---
meta-title: EMBL-EBI Style Lab
title: EMBL-EBI Core Content Specification
cta: Distilling the purpose of your content ecosystem and tracking its effectiveness.
filter-nav: false
filter-dropdowns: false
pagetype: meta-pattern
layout: static
location: /general/core-content-spec
---
{{#markdown}}
Cause and effect. We write text and create page layotus to make things happen: download a PDF, submit data or to get the use to think of EMBL-EBI as great place.
### Why
The Core Content Specification is a method we utilise to:
1. Make a statement of what we seek to achieve
2. Document the thinking and actors involved
3. Track success
### When
Use this method on a series of web pages or ecosystem. This is primairly web-focused, but the methods can be adapted to print documents.

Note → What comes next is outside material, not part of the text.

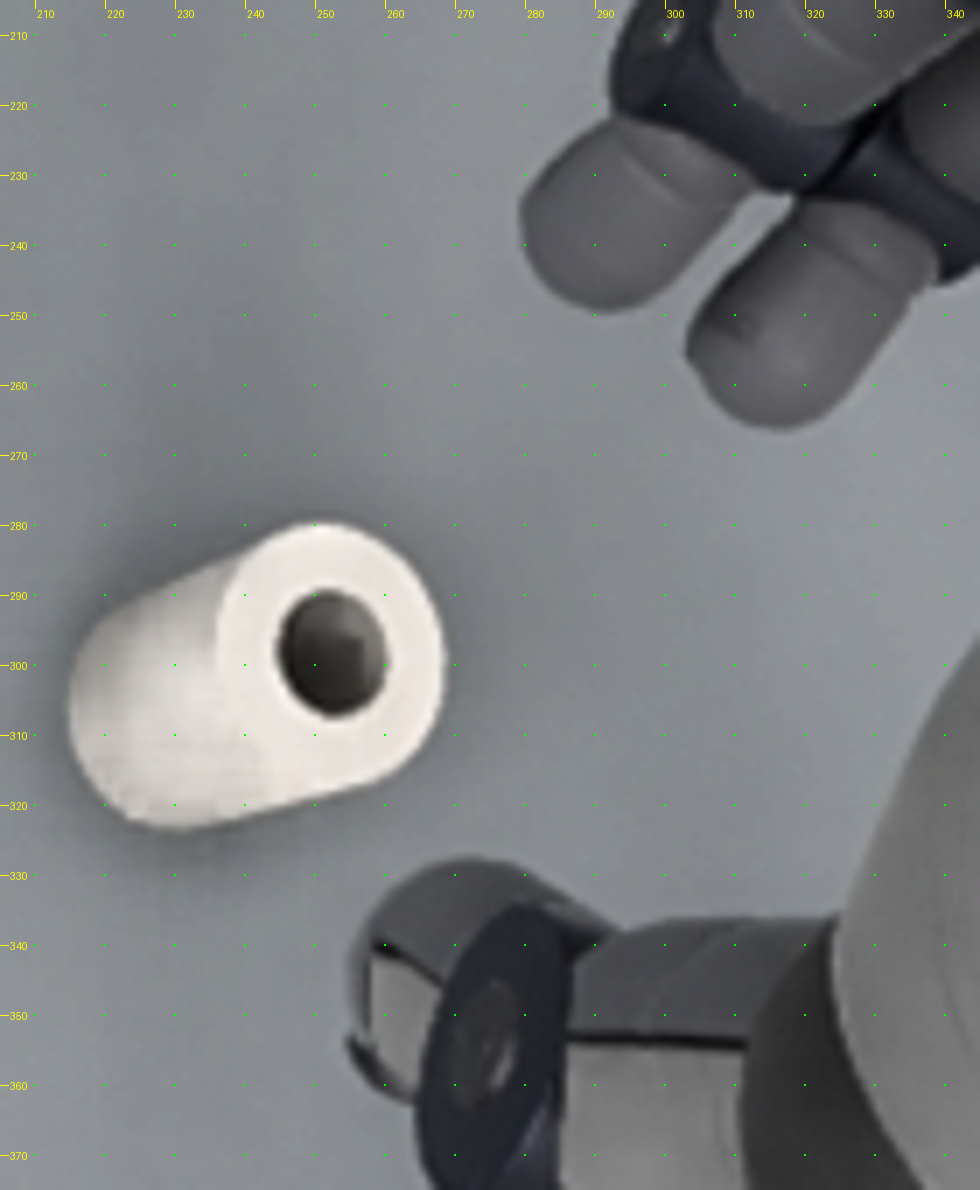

For example a service might have a few Core Content Specifications:
1. The homepage
- A top layer model about how a user engages into the rest of the site.
2. An application side
- How users submit a query, view results, download data, etc.
3. An "About" section
- How users learn about the service, view news, engage with social media.
### How
The tool we use to make our Core Content Specificacations is currently a document template (more on that below) that asks about our goals from different — but interconected — angles:
- Mission
- URLs
- Goals
- Target audience
- Content
- Inward and outward paths
### Getting started
#### 1. Help and guidance
This is a fairly new and evolving process. We'd love to hear how you've utlised it, and we're happy to help you get started: [khawkins@ebi.ac.uk](mailto:khawkins@ebi.ac.uk)
#### 2. Use the template
You can use the below Google Doc as template and documentation for your Core Content Specifications.

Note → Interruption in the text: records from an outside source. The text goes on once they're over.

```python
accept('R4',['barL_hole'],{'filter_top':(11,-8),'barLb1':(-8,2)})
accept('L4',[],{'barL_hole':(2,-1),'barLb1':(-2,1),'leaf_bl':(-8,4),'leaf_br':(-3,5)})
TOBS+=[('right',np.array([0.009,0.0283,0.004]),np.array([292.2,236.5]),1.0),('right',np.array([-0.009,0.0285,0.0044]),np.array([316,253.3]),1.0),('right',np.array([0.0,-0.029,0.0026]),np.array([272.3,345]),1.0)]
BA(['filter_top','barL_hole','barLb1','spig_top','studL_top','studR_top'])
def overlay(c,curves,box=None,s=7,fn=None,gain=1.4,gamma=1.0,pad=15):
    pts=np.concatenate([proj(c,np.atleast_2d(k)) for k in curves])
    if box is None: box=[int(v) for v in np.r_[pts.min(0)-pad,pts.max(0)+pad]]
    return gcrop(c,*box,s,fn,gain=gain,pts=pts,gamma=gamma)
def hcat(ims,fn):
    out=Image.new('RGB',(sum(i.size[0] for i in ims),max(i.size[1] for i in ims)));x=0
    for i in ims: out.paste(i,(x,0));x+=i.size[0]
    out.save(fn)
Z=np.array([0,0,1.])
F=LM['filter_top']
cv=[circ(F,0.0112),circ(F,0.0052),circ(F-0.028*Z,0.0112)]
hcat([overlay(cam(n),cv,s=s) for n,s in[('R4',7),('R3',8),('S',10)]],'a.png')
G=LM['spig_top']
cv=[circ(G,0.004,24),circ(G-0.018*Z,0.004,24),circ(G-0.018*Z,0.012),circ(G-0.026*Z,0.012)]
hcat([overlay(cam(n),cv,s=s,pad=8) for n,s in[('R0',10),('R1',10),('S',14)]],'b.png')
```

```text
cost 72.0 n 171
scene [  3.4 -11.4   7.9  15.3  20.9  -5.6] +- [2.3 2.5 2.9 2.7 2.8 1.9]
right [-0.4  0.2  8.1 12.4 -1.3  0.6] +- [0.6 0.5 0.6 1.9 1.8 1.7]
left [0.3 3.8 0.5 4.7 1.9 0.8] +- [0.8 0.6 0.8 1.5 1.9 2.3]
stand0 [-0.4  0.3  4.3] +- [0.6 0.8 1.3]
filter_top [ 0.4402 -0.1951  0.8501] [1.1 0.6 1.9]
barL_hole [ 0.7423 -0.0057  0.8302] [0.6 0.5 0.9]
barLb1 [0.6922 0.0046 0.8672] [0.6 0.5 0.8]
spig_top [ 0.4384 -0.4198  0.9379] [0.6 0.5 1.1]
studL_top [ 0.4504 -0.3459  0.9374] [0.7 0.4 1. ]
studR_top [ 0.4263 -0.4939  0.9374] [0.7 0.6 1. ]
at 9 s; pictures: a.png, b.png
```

Open the document below in Google Docs
### Our future plans?
Working with the Web Content Committee, Communications, Training, Web Development and other teams, this model has been evolving since the end of 2016. Here is what we have planned for the next evolution:
1. Visualise the data we've collected.
- Core Content Specifications share connections between models. We can use those connections to see a bird's eye view of pathways between models and see which ecosystems are performing as expected.

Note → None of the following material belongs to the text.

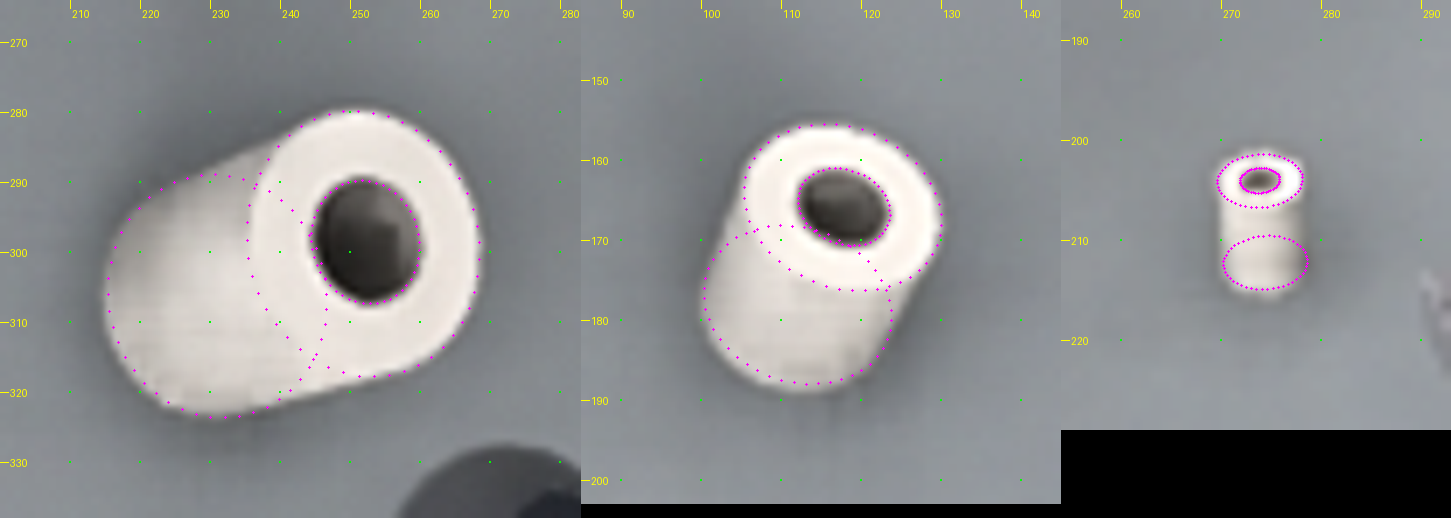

2. Performance measurement
- By looking at the documented content and associated goals, we can use tools like Google Analytics to measure more than time on page, and begin to measure real success.
3. A real database tool
- Many parts of the Google Doc are a relational database and as such are a poor fit to be done by hand. We could build a better system on the web, once the model has fully stabilised (we should be nearly stable).